If you want all that on the second TV, you need to invest in a second Explora. 

Jane and Johan's story

Two East Coasters, Jane Middleborough and Johan Odendaal told me virtually identical stories about their On Air experiences, both claiming they hadn’t been told about the loss of DualView on second TV with the deal on offer.

Both found out only when they new system was installed, and when they objected and asked for their old decoders back On Air told them there’d been no misrepresentation.

Jane, who lives in Hillcrest with her husband and three children, says the On Air consultant who called her didn’t say a word about the fact that she’d lose the PVR functions on her second TV set. So she agreed to the deal, and handed over her old decoder. The lack of PVR functionality on the second set soon became apparent.

“One evening, my husband and I were watching TV in our bedroom. When I wanted to get up to go to the bathroom, I realised I couldn’t pause what we were watching,” she says.
"My first thought was that maybe if I got the remote from the lounge, and I set it to TV 2 we would be able to have the same PVR functions we had before, but that didn't work.
“So I phoned On Air, thinking we may have to by an additional remote to get the same functionality as in the lounge.
“But of course they told me ’No, it doesn’t work like that'.”

What Jane wanted was her old decoder back, but she was told that wasn’t going to happen either - it would be destroyed. 

She was furious on being told that the sales call had been listened to and there was no misrepresentation - she’d got what they said she’d get, they said. 

“I’m told them I wasn't disputing what I received,” Jane says.

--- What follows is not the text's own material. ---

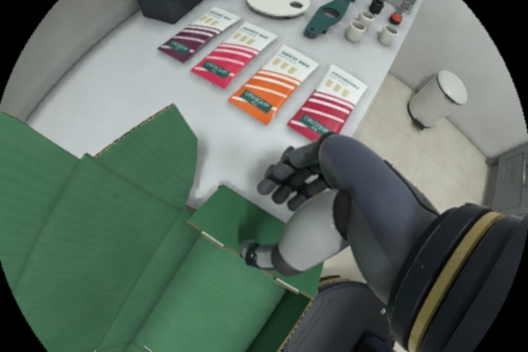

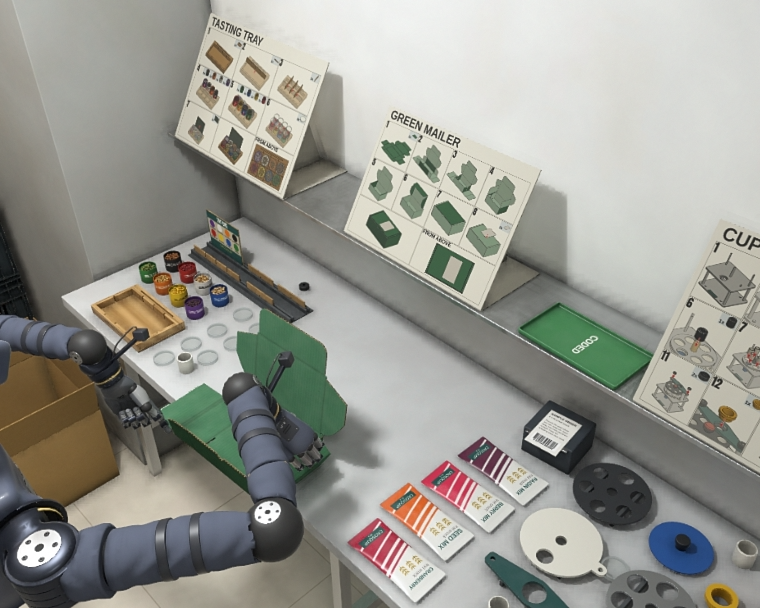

The woman kept repeating ‘there’s no misrepresentation’ and I kept saying, 'you are not understanding my complaint. I got what you said I was going to get, but what you didn’t tell me, and shouldn’t told me, was that we’d lose the PVR functions on the second set.  I cannot fast forward, I cannot rewind, I cannot pause, I cannot watch Catch Up and I cannot watch Box Office.
“What they gave me is useless for our family.”

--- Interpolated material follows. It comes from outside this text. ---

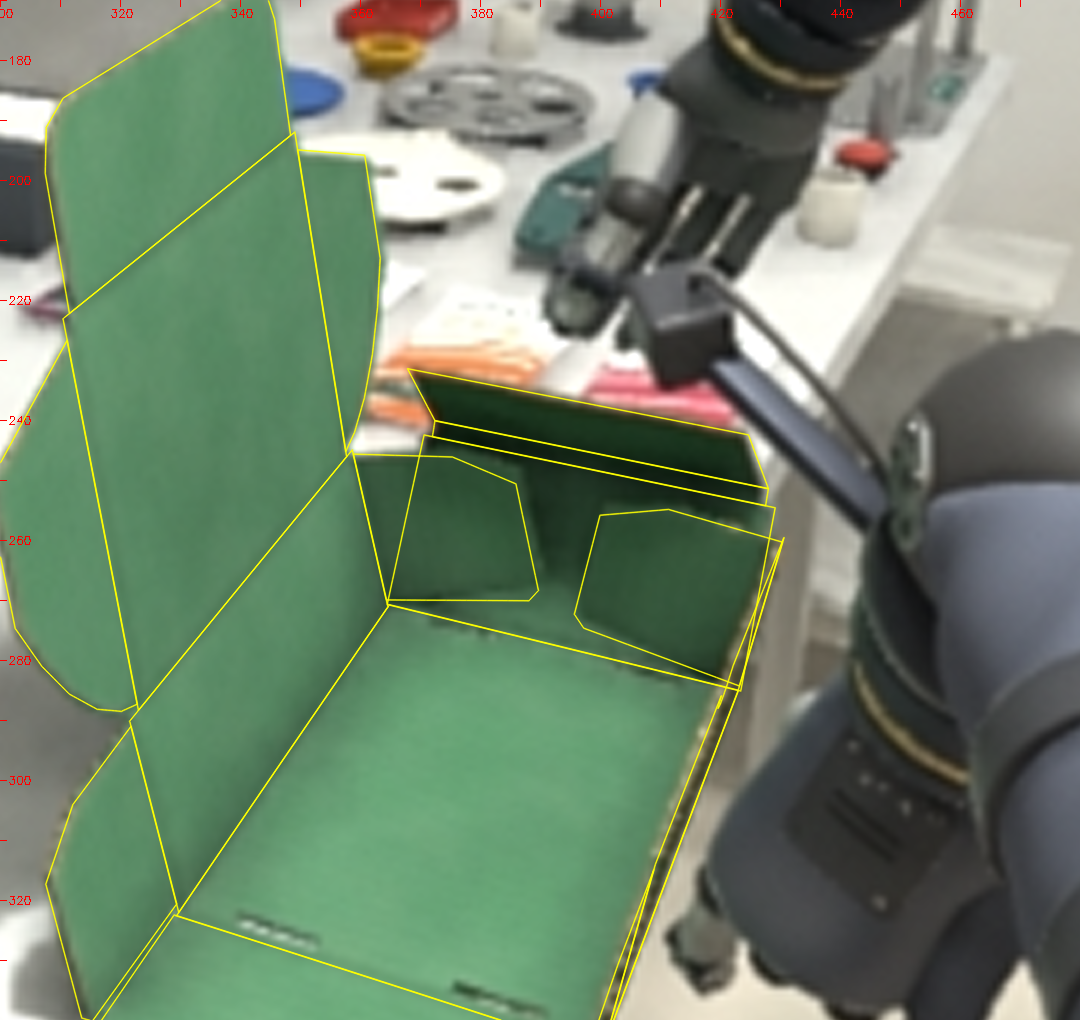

That’s when Jane approached me for help.

'We have taken this up with On Air'

I took up the cases with Multichoice, having heard one of the recordings, and the company came back to me to say that the recordings proved that vital information about the PVR functionality had indeed not been disclosed.

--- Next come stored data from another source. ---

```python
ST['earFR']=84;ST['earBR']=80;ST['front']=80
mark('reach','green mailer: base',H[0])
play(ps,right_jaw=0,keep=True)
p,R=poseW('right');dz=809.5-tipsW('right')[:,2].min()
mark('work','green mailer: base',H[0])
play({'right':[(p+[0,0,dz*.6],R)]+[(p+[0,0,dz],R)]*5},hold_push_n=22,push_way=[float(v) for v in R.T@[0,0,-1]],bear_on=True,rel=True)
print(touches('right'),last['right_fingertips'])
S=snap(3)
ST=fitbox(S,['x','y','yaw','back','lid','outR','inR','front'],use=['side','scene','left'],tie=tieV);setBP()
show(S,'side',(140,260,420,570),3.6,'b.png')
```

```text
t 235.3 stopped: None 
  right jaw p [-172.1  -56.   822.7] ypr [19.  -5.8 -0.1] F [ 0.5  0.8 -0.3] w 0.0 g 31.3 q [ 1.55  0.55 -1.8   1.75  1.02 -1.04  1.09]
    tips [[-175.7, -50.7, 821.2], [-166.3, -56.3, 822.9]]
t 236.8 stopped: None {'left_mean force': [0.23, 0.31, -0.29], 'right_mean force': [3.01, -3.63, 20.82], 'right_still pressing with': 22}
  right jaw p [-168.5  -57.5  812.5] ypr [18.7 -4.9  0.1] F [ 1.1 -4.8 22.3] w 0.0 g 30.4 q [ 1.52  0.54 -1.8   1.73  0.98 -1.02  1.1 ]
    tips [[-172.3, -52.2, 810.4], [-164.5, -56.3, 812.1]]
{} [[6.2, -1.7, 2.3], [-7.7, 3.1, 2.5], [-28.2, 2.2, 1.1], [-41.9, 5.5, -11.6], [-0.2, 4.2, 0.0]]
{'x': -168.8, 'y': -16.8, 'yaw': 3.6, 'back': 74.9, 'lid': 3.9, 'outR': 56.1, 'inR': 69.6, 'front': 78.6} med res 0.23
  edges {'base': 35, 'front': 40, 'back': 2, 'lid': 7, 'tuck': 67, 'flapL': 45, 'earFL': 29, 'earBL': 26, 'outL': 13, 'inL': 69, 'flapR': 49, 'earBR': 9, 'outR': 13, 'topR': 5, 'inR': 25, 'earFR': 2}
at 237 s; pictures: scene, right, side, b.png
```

“We sincerely apologise,” Multichoice said. “We have taken this up with On Air and amended their scripts to ensure this is explained to our customers in future.”

And as compensation, they were both given a second Explora decoder - free - to replace the HD one in their XtraView set-up , giving them access to PVR functionality and Catch Up services on both decoders in the home, for just one subscription fee, plus R80 for XtraView.

I wrote up the story in my column in The Times on Monday and since then, I’ve heard from many others, all alleging that they, too, were misled in the same way and they, too, want Multichoice to swap that second HD decoder for an Explora. And if their call recordings back up what they’re saying, they’d be entitled to that.

I’ve told them to email Multichoice and copy me.

So Multichoice is listening to a lot of calls at the moment, and I suspect they’ll have to produce many free Exploras in the coming weeks.
To be clear,  to get full PVR on two or more of your TVs, you need an Explora for each of them. But you’ll pay the same monthly subscription as with your old decoder - which covers two or more Exploras - plus R80 for Xtraview and PVR.

Quite a few people responded to my Times column saying their old decoders were insured by Multichoice, so what happens if they stop working or get stolen?

A Multichoice spokesman said they’d be replaced with a new Explora at no extra cost.

Moral of the story - a call recording really is there for your protection. If you feel you were misled, you have a legal right to demand access to the recording in order to prove your point and get recourse.